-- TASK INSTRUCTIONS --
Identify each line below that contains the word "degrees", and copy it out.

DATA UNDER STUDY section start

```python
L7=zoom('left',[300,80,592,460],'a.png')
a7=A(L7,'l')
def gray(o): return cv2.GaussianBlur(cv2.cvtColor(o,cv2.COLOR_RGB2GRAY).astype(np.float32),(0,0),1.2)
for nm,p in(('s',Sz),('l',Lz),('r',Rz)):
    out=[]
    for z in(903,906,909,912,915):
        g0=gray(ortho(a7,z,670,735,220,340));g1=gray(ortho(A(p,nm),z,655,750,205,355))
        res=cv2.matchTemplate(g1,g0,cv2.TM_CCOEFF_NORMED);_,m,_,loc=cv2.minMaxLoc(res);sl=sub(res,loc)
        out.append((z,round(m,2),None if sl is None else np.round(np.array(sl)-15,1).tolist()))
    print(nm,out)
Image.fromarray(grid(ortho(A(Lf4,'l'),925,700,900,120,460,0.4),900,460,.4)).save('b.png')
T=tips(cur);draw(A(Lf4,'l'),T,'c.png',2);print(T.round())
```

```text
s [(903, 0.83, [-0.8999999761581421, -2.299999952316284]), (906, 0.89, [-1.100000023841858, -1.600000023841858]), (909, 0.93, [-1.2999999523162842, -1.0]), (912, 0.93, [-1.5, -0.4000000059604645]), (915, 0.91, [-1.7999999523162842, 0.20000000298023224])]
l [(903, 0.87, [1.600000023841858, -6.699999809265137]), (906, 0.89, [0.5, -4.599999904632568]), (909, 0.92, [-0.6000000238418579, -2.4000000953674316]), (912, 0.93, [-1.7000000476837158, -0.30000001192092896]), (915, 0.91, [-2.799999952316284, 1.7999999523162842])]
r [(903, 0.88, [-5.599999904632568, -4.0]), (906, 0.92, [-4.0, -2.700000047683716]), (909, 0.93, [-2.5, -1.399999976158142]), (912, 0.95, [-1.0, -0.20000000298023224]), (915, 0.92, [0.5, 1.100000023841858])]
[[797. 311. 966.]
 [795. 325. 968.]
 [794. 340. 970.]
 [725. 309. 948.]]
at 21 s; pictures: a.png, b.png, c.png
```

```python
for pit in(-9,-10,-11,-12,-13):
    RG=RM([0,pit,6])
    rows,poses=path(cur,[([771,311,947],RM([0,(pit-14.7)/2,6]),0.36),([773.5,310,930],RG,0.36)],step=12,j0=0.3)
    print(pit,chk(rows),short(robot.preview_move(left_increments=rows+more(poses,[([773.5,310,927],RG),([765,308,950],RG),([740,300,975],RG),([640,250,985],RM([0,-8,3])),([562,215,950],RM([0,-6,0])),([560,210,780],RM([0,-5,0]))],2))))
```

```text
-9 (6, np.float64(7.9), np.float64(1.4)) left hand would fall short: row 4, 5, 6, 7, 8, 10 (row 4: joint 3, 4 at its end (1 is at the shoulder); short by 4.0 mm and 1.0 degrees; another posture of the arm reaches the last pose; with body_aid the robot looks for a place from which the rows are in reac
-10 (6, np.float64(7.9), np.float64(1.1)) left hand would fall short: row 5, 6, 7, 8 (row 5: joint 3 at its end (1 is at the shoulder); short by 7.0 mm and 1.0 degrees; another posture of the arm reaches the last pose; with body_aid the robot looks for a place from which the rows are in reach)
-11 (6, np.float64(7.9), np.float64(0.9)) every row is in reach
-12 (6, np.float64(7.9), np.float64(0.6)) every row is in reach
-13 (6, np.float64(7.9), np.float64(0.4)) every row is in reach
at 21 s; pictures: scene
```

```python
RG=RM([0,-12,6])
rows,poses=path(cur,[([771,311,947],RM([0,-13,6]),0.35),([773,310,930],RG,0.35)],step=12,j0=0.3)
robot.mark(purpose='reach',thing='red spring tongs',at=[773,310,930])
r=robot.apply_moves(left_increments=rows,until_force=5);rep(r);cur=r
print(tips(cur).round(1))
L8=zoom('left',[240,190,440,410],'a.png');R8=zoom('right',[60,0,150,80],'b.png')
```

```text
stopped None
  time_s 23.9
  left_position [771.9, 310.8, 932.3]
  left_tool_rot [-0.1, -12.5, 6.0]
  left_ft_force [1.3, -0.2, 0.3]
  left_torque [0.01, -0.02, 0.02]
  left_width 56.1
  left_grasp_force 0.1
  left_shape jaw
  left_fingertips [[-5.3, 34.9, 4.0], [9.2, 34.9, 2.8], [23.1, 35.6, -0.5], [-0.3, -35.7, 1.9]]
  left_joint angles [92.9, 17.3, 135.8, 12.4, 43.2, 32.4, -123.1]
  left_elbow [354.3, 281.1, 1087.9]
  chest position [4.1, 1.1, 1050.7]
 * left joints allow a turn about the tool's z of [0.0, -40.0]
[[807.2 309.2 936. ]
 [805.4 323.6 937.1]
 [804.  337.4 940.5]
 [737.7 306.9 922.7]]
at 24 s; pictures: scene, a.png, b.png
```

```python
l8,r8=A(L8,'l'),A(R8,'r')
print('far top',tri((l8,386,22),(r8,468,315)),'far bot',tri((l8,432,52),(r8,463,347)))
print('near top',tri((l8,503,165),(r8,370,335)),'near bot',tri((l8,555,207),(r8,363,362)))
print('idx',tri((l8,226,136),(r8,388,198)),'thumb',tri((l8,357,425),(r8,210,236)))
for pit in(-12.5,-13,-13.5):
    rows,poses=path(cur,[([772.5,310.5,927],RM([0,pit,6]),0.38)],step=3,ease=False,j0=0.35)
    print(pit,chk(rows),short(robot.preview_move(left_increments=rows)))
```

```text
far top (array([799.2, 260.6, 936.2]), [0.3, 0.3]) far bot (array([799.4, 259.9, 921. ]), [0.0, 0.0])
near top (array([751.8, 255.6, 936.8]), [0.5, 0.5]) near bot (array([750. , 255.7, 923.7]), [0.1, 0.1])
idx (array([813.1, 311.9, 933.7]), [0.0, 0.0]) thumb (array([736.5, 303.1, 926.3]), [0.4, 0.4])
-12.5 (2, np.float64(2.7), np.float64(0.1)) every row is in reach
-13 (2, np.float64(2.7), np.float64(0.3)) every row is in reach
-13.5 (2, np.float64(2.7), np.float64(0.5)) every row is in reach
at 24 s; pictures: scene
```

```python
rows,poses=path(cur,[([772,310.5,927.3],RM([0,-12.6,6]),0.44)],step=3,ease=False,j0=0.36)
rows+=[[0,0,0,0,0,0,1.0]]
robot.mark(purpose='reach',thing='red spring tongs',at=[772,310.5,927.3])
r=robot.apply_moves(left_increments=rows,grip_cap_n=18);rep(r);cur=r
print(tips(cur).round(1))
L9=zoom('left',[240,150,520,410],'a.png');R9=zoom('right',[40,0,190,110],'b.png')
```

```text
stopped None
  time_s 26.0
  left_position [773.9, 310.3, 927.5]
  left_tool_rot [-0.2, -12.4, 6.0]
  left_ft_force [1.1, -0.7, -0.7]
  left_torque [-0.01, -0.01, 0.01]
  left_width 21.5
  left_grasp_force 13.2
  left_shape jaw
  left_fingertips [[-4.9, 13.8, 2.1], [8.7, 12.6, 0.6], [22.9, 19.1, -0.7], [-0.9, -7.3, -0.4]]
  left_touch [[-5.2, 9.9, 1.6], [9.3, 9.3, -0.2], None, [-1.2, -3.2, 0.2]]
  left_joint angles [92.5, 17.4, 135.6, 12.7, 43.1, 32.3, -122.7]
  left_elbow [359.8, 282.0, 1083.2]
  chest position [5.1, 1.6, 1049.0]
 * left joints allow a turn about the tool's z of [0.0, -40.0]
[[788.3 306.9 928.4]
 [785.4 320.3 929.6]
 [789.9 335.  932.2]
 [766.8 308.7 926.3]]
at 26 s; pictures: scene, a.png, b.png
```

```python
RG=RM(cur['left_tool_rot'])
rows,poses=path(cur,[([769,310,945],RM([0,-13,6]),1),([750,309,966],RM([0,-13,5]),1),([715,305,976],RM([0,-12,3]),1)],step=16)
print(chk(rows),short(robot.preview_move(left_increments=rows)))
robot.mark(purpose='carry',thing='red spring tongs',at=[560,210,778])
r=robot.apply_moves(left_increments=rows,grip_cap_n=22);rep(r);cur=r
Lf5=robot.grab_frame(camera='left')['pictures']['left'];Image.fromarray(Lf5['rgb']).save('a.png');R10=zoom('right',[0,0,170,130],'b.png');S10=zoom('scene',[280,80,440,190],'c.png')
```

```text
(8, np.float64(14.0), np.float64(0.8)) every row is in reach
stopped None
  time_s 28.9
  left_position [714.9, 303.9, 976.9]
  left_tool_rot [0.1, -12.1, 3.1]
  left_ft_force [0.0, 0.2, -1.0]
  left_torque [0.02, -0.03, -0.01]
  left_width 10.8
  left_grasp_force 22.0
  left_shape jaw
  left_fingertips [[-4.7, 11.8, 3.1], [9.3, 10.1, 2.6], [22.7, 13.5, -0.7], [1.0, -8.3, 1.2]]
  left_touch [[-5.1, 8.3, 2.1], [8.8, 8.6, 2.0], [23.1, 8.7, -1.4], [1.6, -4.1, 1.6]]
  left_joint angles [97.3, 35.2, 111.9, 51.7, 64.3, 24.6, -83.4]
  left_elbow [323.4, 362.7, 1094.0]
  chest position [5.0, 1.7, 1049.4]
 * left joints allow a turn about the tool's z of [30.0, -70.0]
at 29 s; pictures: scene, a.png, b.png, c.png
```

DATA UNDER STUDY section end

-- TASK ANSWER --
-9 (6, np.float64(7.9), np.float64(1.4)) left hand would fall short: row 4, 5, 6, 7, 8, 10 (row 4: joint 3, 4 at its end (1 is at the shoulder); short by 4.0 mm and 1.0 degrees; another posture of the arm reaches the last pose; with body_aid the robot looks for a place from which the rows are in reac
-10 (6, np.float64(7.9), np.float64(1.1)) left hand would fall short: row 5, 6, 7, 8 (row 5: joint 3 at its end (1 is at the shoulder); short by 7.0 mm and 1.0 degrees; another posture of the arm reaches the last pose; with body_aid the robot looks for a place from which the rows are in reach)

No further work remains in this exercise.